The words conjure up cozy memories of leisurely school-free mornings spent in pajamas, watching the snowflakes drift down and the snowbanks go up, perhaps with a mug of hot chocolate in hand, eventually venturing outside dressed like astronauts to romp in the snow.
Of such childhood memories, I have none.
Growing up back home, school-free days hinged upon Storm Signals (1 to 4) heralding an impending tropical cyclone or typhoon, of which there were many. Safe in our “hollow block” (concrete) home on a hill, we spent those stormy days playing indoors, likely without power, oblivious to the howling wind, flying debris, and flooding around us. Between storms were endless hours of play in the sun, punctuated by monsoon winds and rain – a welcome respite from the heat and humidity.
Of such childhood memories, our children will, in turn, have none.
And so, we share stories of our childhood home, the storms, our games, our family, our friends – as did our ancestors, and their ancestors before them, each one giving life to the generation before them in stories for the generation after.
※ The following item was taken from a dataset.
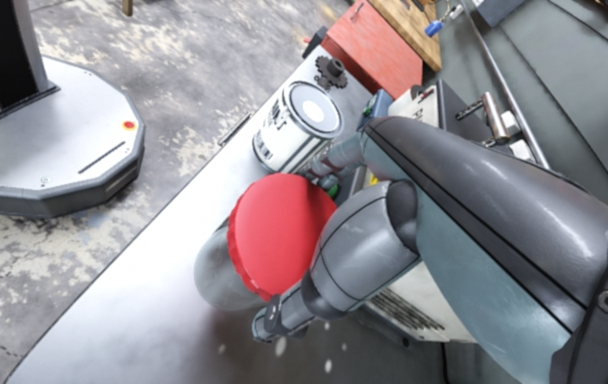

Much like an adopted child seeking her biological parents, we all have an innate desire to know our roots, from whom and whence we came, and how things came to be. Myths and legends seek to answer these very questions and much more – many of them even acting as a moral beacon in helping us discern right from wrong, just as our elders would.
These ancient tales pervade almost every culture. Not a few of them sound curiously similar, as though the tale originated from a single place and was dispersed far and wide by travelers like seeds, taking root and changing its name and likeness according to the soil it settled on.
Cinderella is one such tale – from the Greek-turned-Egyptian Rhodopsis, to the French, Creole, Mexican, Italian, Persian or German Grimm version of Cinderella, it seems she has visited every culture. The Philippines is no exception. Although somewhat awkwardly written, the book
Abadeha: The Philippine Cinderella" tells the tale with a distinctive Filipino twist and captures the culture beautifully in its colorful and detailed illustrations. The title page inside also reveals another bonus – it is written in the ancient Filipino script, Baybayin! Children will not only enjoy the illustrations, but perhaps also the challenge of translating the title page using a Baybayin chart. (See my review of this book for age-appropriateness in the Aklatan (Library) I’ve started here, as well as a couple of resources on Baybayin.)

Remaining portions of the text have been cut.